Grouping hardware register definitions and the functions that use them into a single unit.

class Motor {
private:
    // Only functions inside this class can access these variables.
    // This protects the hardware state from accidental corruption.
    int pwm_pin;
    int speed; 

public:
    // The "Public API" - The rest of the code uses these functions.
    
    // Constructor (Initializes the object)
    Motor(int pin) {
        pwm_pin = pin;
        speed = 0;
        // Hardware init logic...
    }

    void setSpeed(int s) {
        if (s > 100) s = 100; // Safety check (Invariant)
        if (s < 0) s = 0;
        speed = s;
        // Apply to hardware...
    }
};

2. Usage

int main() {
    Motor m1(9);      // Create object 'm1' on pin 9

    m1.setSpeed(50);  // ✅ OK: Accessing public function
    
    // m1.speed = 200; // ❌ Error: 'speed' is private
}

Struct vs. Class (Memory Layout)

Feature	C struct	C++ class
Data Access	Public (Open to everyone).	Controlled (`private`/`public`).
Logic	Functions are separate.	Functions are members.
Memory	Sum of members (+ padding).	Identical (Sum of members + padding).
Overhead	None.	Zero (unless Virtual Functions are used).

Relevance in Embedded/Firmware

1. Hardware Driver Encapsulation

This is the most important use case. You can hide the ugly, complex hardware register pointers inside the private section.

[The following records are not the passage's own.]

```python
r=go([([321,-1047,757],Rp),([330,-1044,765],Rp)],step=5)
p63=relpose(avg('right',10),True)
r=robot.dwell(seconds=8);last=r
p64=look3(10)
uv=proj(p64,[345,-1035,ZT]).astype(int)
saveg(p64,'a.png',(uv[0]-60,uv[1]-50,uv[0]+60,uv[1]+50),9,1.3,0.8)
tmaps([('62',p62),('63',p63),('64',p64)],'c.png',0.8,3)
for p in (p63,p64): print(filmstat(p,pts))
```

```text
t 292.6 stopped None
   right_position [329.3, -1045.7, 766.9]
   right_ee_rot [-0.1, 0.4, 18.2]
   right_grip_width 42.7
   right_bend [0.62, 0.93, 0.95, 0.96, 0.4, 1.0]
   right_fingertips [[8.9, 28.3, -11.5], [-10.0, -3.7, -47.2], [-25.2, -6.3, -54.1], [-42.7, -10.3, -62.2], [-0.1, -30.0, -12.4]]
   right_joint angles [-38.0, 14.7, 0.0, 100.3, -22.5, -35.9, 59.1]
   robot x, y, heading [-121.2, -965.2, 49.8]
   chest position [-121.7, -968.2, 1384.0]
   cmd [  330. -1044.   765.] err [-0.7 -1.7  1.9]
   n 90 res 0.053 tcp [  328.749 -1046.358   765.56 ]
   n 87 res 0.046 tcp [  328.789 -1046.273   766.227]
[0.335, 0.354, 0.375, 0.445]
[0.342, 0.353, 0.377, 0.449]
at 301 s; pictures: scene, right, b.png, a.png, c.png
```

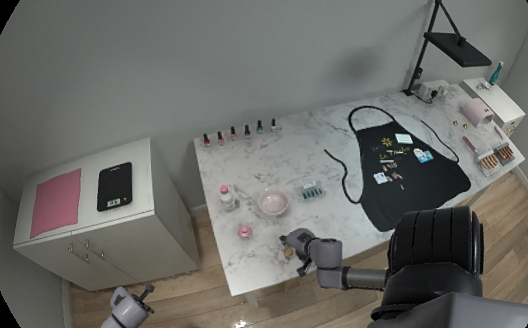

The Application Developer (User) just sees uart.init() and uart.send(). They don't need to know (and shouldn't touch) the UART->CR1 register directly.

2. Maintaining Invariants

An Invariant is a rule that must always be true (e.g., "Buffer index must never exceed 64").

If you use a C struct, a user can write buf.index = 100; and crash the system.

With a C++ class, you make index private. The user must call buf.advance(), which internally checks if (index < 64). This guarantees the system acts predictably.

3. Multiple Instances

In C, writing a driver that supports 3 UARTs often requires passing a context pointer (UART_Handle_t*) to every function.

In C++, you simply create 3 objects: UART u1, u2, u3;. The compiler handles the context (this pointer) automatically, making code cleaner.

Common Pitfalls (Practical Tips)

Pitfall	Details
❌ The "Size" Myth	Beginners fear classes use more RAM. A class with two `int`s takes exactly 8 bytes, just like a struct with two `int`s. There is no hidden metadata unless you use `virtual` functions.
❌ Getters/Setters Bloat	Don't blindly make everything private and add `getX()`/`setX()` for every variable. That defeats the purpose. Only expose what the user needs to do their job.
❌ Public Data	Avoid public member variables (e.g., `public: int data;`). If the user writes `obj.data = 0;`, your class doesn't know it changed, so it can't update dependent hardware states.
✅ Structs for Data	Use `struct` for simple data containers (like a data packet or coordinate) where all fields are effectively public. Use `class` for objects that do things (Drivers, Managers).